Introduces data-analysis methods regularly encountered within environmental sciences. Students learn how to think about data, its uncertainty, how models and data are related and depend on underlying assumptions, and how to synthesize information contained in data. Prerequisite(s): MATH 11B or MATH 19B or equivalent. Enrollment is restricted to declared environmental sciences majors. (General Education Code(s): SR.)

Explores empirical approach to quantify and explain changes in the Earth system over time. With the complexity of the Earth system, and the challenge of making accurate and numerous observations, simple methods can be of limited usefulness. Course covers more advanced methods that are typically not included in introductory-level statistical courses. Students learn how to analyze time-series data and answer questions about the Earth system and acquire the theoretical basis of the statistical approaches, the experience at conducting analyses, and practice interpreting and discussing the results. This class is hands-on and utilizes a suite of observational datasets and outputs from Earth system models. Students cannot receive credit for this course and OCEA 267. Prerequisite(s): ESCI 160, EART 125, or OCEA 260/EART 260.
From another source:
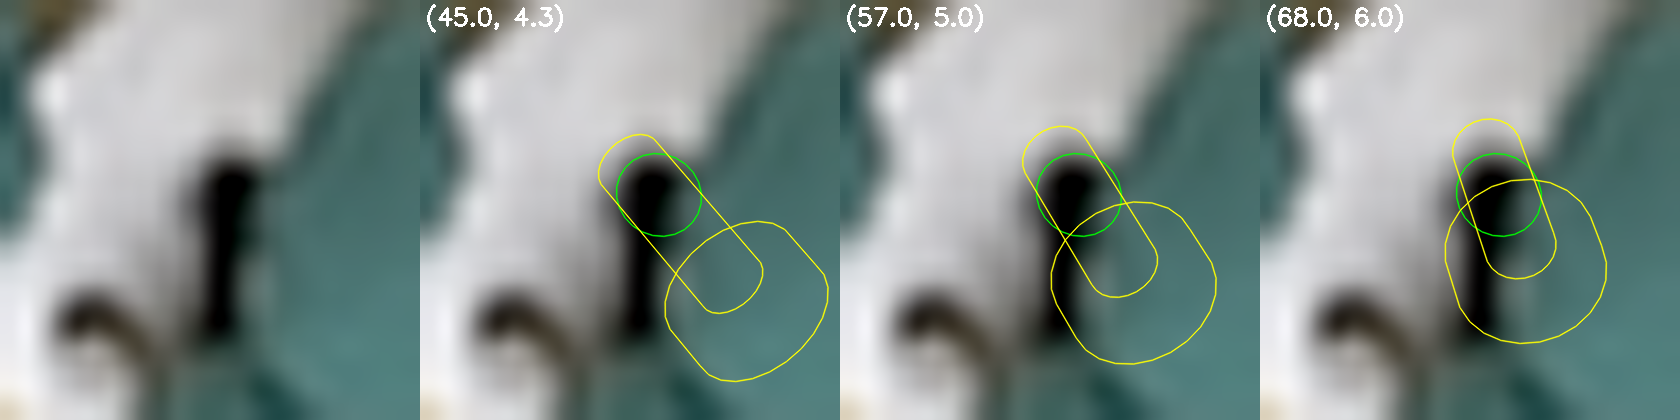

In-depth exploration of a topic within the environmental sciences. Involves at least one research paper. Topics vary quarterly; consult the current course listings. Prerequisite(s): Entry Level Writing and Composition requirements; ESCI 100A and previous or concurrent enrollment in ESCI 100B. Enrollment is restricted to senior environmental sciences majors. Enrollment is by application with selection based on appropriate background and academic performance and by consent of the instructor. Satisfies the senior comprehensive requirement. . Enrollment limited to 20.